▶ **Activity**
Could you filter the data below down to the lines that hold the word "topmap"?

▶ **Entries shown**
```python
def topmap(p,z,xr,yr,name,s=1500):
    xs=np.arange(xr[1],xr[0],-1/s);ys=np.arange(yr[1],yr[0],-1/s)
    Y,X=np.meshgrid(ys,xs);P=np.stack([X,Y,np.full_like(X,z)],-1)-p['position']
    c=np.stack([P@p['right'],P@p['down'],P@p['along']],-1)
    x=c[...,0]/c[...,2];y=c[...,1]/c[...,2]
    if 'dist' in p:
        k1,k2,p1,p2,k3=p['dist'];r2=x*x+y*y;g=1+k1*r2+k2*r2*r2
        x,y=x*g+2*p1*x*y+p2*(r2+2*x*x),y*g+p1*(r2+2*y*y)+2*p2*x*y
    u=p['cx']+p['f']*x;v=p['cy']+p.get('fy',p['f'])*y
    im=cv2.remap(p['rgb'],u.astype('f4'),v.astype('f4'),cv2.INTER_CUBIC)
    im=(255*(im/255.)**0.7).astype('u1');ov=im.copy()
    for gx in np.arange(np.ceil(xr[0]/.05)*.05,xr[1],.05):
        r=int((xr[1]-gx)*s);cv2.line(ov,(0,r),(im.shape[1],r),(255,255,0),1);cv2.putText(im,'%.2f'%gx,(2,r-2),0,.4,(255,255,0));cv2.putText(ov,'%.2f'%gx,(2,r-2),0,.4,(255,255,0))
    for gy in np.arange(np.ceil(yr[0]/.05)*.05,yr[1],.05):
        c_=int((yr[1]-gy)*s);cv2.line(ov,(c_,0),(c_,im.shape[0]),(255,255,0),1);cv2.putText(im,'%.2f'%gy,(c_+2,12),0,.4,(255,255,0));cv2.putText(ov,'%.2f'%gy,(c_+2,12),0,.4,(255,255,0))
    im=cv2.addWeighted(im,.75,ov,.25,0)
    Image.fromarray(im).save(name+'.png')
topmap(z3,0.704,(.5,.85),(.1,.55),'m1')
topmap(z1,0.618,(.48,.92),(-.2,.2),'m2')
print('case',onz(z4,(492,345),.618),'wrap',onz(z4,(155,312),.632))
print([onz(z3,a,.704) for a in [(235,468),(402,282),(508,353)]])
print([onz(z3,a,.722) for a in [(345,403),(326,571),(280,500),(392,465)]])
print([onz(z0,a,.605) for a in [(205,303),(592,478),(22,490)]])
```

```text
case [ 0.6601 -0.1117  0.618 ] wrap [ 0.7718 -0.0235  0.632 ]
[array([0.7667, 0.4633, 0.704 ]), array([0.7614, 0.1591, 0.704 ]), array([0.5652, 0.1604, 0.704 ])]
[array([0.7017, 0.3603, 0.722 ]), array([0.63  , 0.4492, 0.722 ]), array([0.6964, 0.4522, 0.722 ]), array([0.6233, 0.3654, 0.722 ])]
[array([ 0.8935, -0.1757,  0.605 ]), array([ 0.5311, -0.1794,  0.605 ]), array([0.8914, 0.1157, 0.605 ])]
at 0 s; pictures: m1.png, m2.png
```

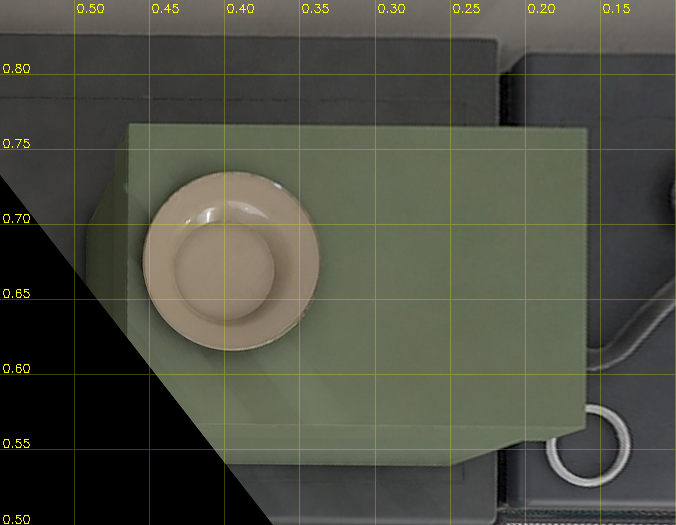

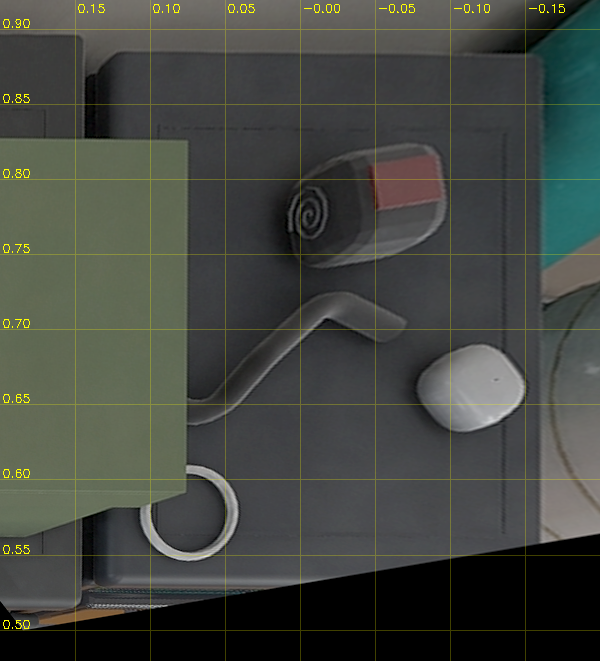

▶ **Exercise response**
def topmap(p,z,xr,yr,name,s=1500):
topmap(z3,0.704,(.5,.85),(.1,.55),'m1')
topmap(z1,0.618,(.48,.92),(-.2,.2),'m2')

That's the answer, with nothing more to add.